If you simply wander aimlessly through life, breathing oxygen and eating and excreting organic matter, then you will still get somewhere. Statistically, a blind-drunk sailor who walks out of a bar will, on average, while stumbling along on his way to nowhere in particular, cover the distance of √n steps for every n steps he takes. This is known as a random walk, or Brownian motion, which is fine for molecules at anything above 0ºK, and perhaps for drunken sailors too, but most of us sentient beings want our lives to have a bit of meaning. And if the progress of our lives starts looking too much like a random walk, then we tend to start asking ourselves difficult questions, like “What's it all about?” and drinking too much. And that causes our walk to get even closer to random. And therein lies a great danger, because this sort of downward spiral inevitably ends with somebody else telling you “What's it all about” and what it is you have to do, supposedly for your own good, though it hardly ever is.

There is also the opposite danger. If you keep your eyes fixed on your goal and make a concerted effort to make n steps of progress in its direction for every n steps you take, then you will quickly happen upon a wall with a gate in it, and a guard at that gate will demand to see your permit, degree, qualification or certificate before letting you pass through that gate. And the process of you getting that permit, degree, qualification or certificate will end with somebody else telling you what your goal ought to be. The goal is, universally, to accumulate things: dollars or stripes on your uniform or publications and citations, or earwax. Details don't matter, but what matters is that these things never have much of anything at all to do with your original goal. And although many people rationalize that such things are necessities, or means to an end, it is very hard to convince yourself that expending all your energies in lifelong pursuit of earwax so that you can get back to your original goal—what was it again?—is at all reasonable. These, then, are your two options: march (almost) in place, or accept somebody else's marching orders—and march off to spend your whole life collecting earwax.

But Venkatesh, being one smart cookie, offers us a third option. You see, there is some threshold for the amount of forward progress in any given direction you can make before you are likely to encounter a wall. If on average a random walk results in √n steps for every n steps taken, then you can experimentally discover some threshold δ such that for every n steps you can safely make √n+δ steps' worth of progress in any direction you choose without getting on anyone's radar. Venkatesh expresses these two constrains using the following simple formula:

n < C ≤  √n + δ

where C is one's Contribution to Society. Those who stay within the bounds expressed by this formula practice what he calls Minimum Viable Sociopathy (MVS). This is a tremendously powerful concept, because it shows how you can do pretty much whatever you want. You just have to do enough different things, and each one half-assedly enough, so that none of them runs the danger of making a Significant Contribution to Society (SCS), and getting noticed and potentially struck down by those who jealously guard their prerogatives to determine which contributions are valid and which are not. All you have to do is set your sights just a tiny bit lower than one would normally expect, and you should be safe.
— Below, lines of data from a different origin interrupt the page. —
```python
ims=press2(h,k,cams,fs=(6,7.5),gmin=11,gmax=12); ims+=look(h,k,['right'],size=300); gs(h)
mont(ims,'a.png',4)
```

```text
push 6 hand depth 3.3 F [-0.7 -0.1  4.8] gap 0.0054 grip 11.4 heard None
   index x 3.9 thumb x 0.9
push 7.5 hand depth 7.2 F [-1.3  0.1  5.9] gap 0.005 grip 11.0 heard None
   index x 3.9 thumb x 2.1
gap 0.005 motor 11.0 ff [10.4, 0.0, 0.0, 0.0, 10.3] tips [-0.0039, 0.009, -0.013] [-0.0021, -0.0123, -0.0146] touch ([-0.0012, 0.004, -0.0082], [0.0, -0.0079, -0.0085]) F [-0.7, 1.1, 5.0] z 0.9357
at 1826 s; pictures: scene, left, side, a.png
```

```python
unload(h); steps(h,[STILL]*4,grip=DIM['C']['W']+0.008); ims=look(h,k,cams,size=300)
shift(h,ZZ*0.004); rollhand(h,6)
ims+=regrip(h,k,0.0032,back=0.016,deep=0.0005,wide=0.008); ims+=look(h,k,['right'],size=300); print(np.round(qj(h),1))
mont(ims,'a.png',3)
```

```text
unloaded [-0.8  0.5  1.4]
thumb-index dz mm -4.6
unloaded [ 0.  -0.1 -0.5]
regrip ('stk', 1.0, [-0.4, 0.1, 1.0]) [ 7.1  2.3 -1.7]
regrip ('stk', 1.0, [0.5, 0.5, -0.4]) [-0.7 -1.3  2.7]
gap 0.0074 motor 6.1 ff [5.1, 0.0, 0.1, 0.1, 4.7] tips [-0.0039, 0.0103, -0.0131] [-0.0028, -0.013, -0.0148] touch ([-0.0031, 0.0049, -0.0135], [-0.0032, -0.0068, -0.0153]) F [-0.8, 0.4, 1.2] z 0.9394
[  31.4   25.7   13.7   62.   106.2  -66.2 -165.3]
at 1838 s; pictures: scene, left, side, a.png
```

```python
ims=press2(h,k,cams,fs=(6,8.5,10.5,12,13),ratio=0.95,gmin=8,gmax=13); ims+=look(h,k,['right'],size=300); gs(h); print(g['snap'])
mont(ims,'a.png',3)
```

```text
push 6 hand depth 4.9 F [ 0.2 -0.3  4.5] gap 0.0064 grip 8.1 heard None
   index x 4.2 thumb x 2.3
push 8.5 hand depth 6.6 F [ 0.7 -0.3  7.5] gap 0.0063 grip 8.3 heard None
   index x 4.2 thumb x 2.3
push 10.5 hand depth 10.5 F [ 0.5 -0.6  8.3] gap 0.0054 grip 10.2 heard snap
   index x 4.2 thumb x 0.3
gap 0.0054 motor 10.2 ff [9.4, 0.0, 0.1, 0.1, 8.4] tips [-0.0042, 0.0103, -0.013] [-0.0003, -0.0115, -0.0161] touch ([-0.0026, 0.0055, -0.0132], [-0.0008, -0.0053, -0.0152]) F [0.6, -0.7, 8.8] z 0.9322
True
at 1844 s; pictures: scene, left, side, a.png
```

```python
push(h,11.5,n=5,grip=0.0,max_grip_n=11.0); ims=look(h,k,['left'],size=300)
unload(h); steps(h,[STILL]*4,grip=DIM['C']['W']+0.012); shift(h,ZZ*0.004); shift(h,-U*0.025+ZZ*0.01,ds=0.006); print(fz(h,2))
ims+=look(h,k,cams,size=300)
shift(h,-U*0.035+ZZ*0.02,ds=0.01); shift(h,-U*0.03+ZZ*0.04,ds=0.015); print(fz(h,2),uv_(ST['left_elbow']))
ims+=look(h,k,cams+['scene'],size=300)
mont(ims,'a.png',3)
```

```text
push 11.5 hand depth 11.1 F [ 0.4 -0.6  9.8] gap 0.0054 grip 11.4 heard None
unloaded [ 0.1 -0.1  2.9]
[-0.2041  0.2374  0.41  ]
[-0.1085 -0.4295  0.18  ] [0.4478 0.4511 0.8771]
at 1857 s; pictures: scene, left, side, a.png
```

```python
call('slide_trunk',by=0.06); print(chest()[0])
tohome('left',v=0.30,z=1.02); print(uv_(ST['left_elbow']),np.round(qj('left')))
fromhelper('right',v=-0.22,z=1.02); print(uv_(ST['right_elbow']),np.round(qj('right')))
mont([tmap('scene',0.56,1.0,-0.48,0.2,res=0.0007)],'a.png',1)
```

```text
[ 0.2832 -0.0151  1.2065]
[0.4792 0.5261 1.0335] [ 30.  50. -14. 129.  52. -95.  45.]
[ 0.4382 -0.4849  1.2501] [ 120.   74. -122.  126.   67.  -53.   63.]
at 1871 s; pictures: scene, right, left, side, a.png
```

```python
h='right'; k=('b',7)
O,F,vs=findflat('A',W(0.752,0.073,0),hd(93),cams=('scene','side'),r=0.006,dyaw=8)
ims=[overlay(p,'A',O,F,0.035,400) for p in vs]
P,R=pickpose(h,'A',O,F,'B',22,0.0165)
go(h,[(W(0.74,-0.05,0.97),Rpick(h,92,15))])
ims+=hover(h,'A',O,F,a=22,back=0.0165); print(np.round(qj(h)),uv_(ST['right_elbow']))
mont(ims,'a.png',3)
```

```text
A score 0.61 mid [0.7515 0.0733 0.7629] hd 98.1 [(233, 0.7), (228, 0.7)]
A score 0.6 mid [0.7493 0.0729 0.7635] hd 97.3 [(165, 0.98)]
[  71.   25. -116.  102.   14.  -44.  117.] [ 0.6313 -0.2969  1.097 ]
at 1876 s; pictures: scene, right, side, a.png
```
What this means in practice, for me at least, is that as soon as it starts looking like I am heading in the direction of acquiring a specific job title or job description, or getting involved in something that might require registration, certification or licensing, then I need to backtrack or head in a different direction for a bit, until everybody loses interest. In doing so I sometimes forgo some opportunities for an increased income, but that is the price of freedom.

For example, you probably expect that I will next talk about collapse of the USSA, or Ukraine, or how the English language ought to be taught, or give you a bit of philosophy like I just did. That's a good guess, but instead I will talk about something else entirely.

26 comments:

Bill said...

Pretty much sounds like my life.
Sailor USN, student, married forest fire fighter, forest road surveyor, reforestation contractor, devorced, English teacher Japan, Translator Japan,
yoga, trekking, married maybe. The above is just a random sample.
Now 71.
Good article

forrest said...

Hey, I seem to have hit on this method myself! Blunder just enough in one right direction, then back off after the first few normies clobber me, wander around some more, blunder off towards some other worthwhile insight -- and no-one will bother to shoot me!!! Maybe.

My donkey said...

I take comfort in knowing there's actually no risk of achieving nothing.

It may take a lifetime, but we all eventually achieve room temperature.

Brian Rich said...

The random walk describes my career development rather well, too. I know exactly what you mean with the guarded gates metaphor. I have only recently been able to do professionally what I have loved doing for many years as a hobby - teaching science and engineering skills to kids - by doing it as an after-school gig. I'm finding it to be very satisfying work, and doable without an externally awarded credential.

John D. Wheeler said...

I can't believe you wrote this!

You realize now I can't recommend your blog to anyone who knows me for a good long time, until this post is well buried. I can't have them catching on to me!

I have to maintain the illusion of being Mostly Harmless.

Marc L Bernstein said...

I used to be a half way decent racketball player when I was around 30 years younger, in the mid 1980s. I noticed that my best results came when I continually mixed up my shots - my serve, my attempts at a winner (kill shots and passing shots), lobs which hugged a side wall, ceiling shots, z-balls, etc. Executing this strategy was not easy. It was easier to get in a rut, and try too many of the same kind of shot.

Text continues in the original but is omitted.